I don’t always serve these delicious Greek Lamb Shanks with the Sweet Potato Mash, they are equally fabulous with nutty brown rice, creamy mashed potatoes or whatever side you desire.
This could be cooked in the slow cooker for about 6 hours on low, or the pressure cooker for 40-50, minutes until tender.
Prep time:   20 Minutes                
Cooking time:  2 1/2 – 3 Hours                
$  Low Budget

Serves 4

For the Greek Lamb Shanks:

4 French trimmed lamb shanks

2 tbs of extra virgin olive oil

1 large brown onion, finely diced

4 cloves of garlic, finely chopped

8 French eschalots, skinned but left whole (baby brown onions will do)

2 tsp of ground cumin

1 tsp of ground coriander

2 cinnamon sticks

4 pieces of lemon peel

2 bay leaves

1/2 a bottle of decent red wine

1 cup of beef stock

1 x 400gm tin of tomatoes

2 tbs of tomato paste

1 tsp of sugar

Sea salt and pepper

Dill sprigs for garnish

For the Sweet Potatoes:

2 large sweet potatoes, peeled and chopped

1 tbs of butter

1/2 a tsp of cumin

Sea salt and pepper

For the Yoghurt:

1 cup of good quality greek style yoghurt

juice of 1/2 a lemon

2 tbs of finely chopped dill

Sea salt and pepper

Pre heat the oven to 160°C.

To prepare the Greek Lamb Shanks, heat a large, heavy based casserole dish to a high heat and brown the lamb shanks on all sides.  You may need to do this in batches.  Set aside and drain on paper towel.

In the same pan, reduce the heat, add a little more olive oil and lightly fry the onion, eschalots and garlic until the onion is translucent.  Add the spices and fry until fragrant before pouring in the red wine.  Bring to a simmer, pop in the lemon peel, cinnamon sticks and bay leaves and allow to reduce by about half (10 minutes or so).

Once reduced add the tomatoes, beef stock, tomato paste and sugar and stir well to combine.  Have a taste and season with a sprinkle of salt and pepper.  Return the shanks to the pot, cover with a lid and bring to the boil.  Once boiling pop the pot in the oven and bake for 2 – 2 1/2 hours, stirring and re-arranging occasionally and topping up with a little liquid if necessary, either stock or water is fine.

Combine the yoghurt, lemon juice, chopped dill and salt and pepper in a bowl and set aside.

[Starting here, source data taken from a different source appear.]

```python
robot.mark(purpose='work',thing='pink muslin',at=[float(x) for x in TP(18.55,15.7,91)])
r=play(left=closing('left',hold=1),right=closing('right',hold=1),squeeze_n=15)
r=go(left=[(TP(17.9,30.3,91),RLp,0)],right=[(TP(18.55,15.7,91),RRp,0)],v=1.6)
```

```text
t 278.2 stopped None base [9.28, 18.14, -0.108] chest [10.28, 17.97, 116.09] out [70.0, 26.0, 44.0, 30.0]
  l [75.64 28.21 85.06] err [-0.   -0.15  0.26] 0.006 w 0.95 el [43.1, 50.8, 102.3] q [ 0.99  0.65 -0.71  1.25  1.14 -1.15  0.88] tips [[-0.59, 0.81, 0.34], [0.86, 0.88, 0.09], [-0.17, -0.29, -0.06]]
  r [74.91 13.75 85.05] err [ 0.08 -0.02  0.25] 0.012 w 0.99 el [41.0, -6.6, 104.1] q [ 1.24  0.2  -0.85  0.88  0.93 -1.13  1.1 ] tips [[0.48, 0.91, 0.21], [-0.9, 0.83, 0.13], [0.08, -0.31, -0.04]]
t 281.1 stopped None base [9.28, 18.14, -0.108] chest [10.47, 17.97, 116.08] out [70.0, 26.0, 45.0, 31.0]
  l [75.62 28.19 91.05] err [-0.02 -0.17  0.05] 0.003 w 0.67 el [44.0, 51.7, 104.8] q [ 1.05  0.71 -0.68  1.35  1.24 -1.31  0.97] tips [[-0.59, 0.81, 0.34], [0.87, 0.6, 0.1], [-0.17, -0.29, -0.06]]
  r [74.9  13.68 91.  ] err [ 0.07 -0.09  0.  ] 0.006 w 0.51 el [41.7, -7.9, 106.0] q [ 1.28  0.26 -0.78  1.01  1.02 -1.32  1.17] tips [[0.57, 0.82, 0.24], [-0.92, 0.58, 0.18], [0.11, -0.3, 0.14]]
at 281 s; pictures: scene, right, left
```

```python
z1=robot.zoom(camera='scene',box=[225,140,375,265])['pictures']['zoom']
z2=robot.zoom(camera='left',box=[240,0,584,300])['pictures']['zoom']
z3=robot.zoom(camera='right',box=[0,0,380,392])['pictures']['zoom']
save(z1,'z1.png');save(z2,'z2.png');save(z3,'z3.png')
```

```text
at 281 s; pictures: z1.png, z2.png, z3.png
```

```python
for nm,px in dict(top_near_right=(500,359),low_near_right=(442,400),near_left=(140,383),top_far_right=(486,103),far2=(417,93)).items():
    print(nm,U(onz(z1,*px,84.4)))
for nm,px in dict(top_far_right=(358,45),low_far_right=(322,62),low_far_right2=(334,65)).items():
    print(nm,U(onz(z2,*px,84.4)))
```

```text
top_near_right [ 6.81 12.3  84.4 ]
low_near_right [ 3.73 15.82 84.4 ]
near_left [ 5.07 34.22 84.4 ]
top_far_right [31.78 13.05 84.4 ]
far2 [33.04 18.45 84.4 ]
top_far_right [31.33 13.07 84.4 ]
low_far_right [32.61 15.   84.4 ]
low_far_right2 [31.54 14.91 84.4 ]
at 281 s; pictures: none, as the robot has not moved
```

Peel two large sweet potatoes, roughly chop and bring them to the boil in a large pot of salted water.  After 20 minutes they should be tender, drain, mash and add a tablespoon of butter, 1/2 a teaspoon of cumin and some salt and pepper.  Give them a good stir to combine.

Divide the sweet potato between 3-4 serving plates and top with a couple of shanks.  Spoon over the sauce making sure everyone gets a couple of the whole eschalots.  Spoon over the yoghurt mix, top with some dill sprigs and serve……

*Suitable for the slow cooker.  Brown the shanks and fry off the onions, eschalots and garlic first and cook on low for 8 hours or high for 6 hours.